Le gouvernement des États-Unis cultive-t-il le conflit d’intérêt ?

Le ministère étasunien de l’Agriculture (USDA) vient de nommer un dirigeant de la société de biotechnologie Pairwise. Cette dernière commercialisera, en 2023, ses premiers aliments génétiquement modifiés. Conflit d’intérêt patent ou routine administrative ?

En novembre 2022, l’USDA a nommé Haven Baker, directeur commercial et co-fondateur de la société Pairwise [1], au sein de son comité « Fruit and Vegetable Industry Advisory Committee » (FVIAC, voir encadré ci-dessous) [2] [3]. L’USDA est un des départements (ministères) en charge du dossier « OGM » qui décide notamment si un OGM est soumis à la réglementation ou pas. Le FVIAC actuel est constitué de 25 membres, dont trois produisent et/ou commercialisent des OGM. Nathan Pumplin est le président de la société Norfolk Healthy Produce, qui développe, comme Pairwise, des produits issus de techniques de modification génétique, notamment la tomate violette récemment autorisée à la commercialisation aux États-Unis [4]. Un troisième membre du FVIAC, Amy Baker, est responsable qualité et affaires réglementaires pour Peterson Farms, qui produit certains OGM, comme du maïs.
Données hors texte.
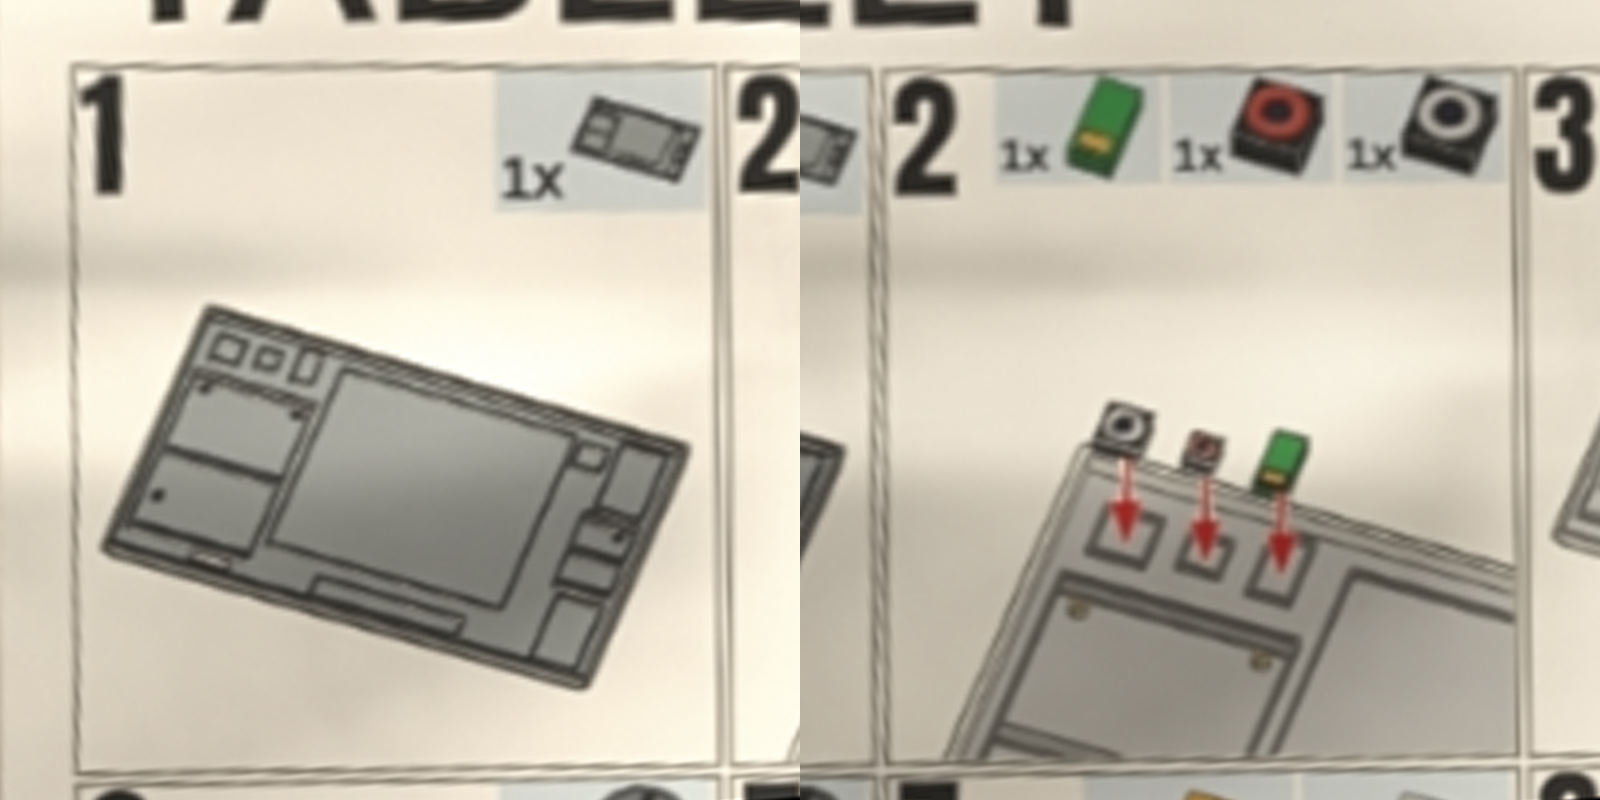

Les membres à profil « biotech » du FVIAC – tous ne le sont pas – ont intérêt à rentabiliser, à court terme, des investissements en recherche importants, et donc voir les produits OGM intégrer rapidement le marché étasunien. Pairwise, société historiquement et structurellement liée à Monsanto (Bayer) [5] [6], est aujourd’hui dans une phase clé de son développement puisqu’elle lance, en 2023, une gamme de produits génétiquement modifiés sous le label « Conscious Foods » [7]. La mission est claire : « construire un monde plus sain grâce à de meilleurs fruits et légumes en utilisant CRISPR et l’édition de gènes pour cultiver de nouvelles variétés nutritives et savoureuses » [8].

Aux États-Unis, les OGM ont franchi la barrière des assiettes sous différentes formes. Concernant le soja GM, si la grande majorité est destinée au bétail, des huiles et des lécithines sont autorisées à la consommation humaine. On peut aussi citer : le saumon Aquadvantage, commercialisé en 2015 (finalement peu produit) [9], des pommes de terres, des pommes (dans des volumes qui semblent assez restreints) ou la tomate violette riche en antioxydant de Norfolk Healthy Produce. On ne peut savoir aujourd’hui si les nouvelles techniques de modification génétique vont aboutir à la commercialisation de plus en plus de produits sur le marché étasunien. Ce dernier reste néanmoins « juteux » et Pairwise s’en réjouit : « Le ministère américain de l’agriculture est chargé de promouvoir et de protéger l’approvisionnement alimentaire de l’Amérique, qui représente 1 000 milliards de dollars. Il fournit également des programmes de recherche et de développement pour améliorer la qualité et la sécurité de nos aliments ».

La société de Caroline du Nord est très bien placée dans cette course puisqu’elle détient des droits exclusifs de brevets sur la technologie Crispr/Cas9 dans les domaines alimentaire et agricole [10]. Le fait qu’un de ses dirigeants intègre le comité FVIAC, dont les décisions impactent l’autorisation et le statut des OGM, est un atout supplémentaire majeur pour Pairwise.

Ce qui semble être une situation courante à l’USDA – elle comprend de nombreux comités ayant pour membres des industriels [11] – n’est pourtant pas exempt de conflit d’intérêt. Nous avons contacté l’organisme fédéral pour obtenir un éclairage sur cette question. Aucune réponse ne nous a encore été apportée.

Qu’est le « Food and Vegetable Industry Advisory Commitee » (FVIAC) ?

Le FVIAC conseille le Secrétaire à l’agriculture étasunien sur les questions touchant l’industrie des fruits et légumes « y compris la façon dont les programmes peuvent être adaptés pour répondre aux besoins changeants de l’industrie américaine des fruits et légumes ». Ce comité comprend divers acteurs de la filière alimentaire, dont « des producteurs biologiques et non biologiques, […] des associations commerciales de l’industrie, […] des fournisseurs de services alimentaires […] » à différents échelles territoriales. L’Agricultural Marketing Service (AMS) de l’USDA veille à ce que ce type de comité « reflète la diversité de leurs industries en termes d’expérience des membres, de méthodes de production et de distribution, de stratégies de marketing et d’autres facteurs distinctifs ».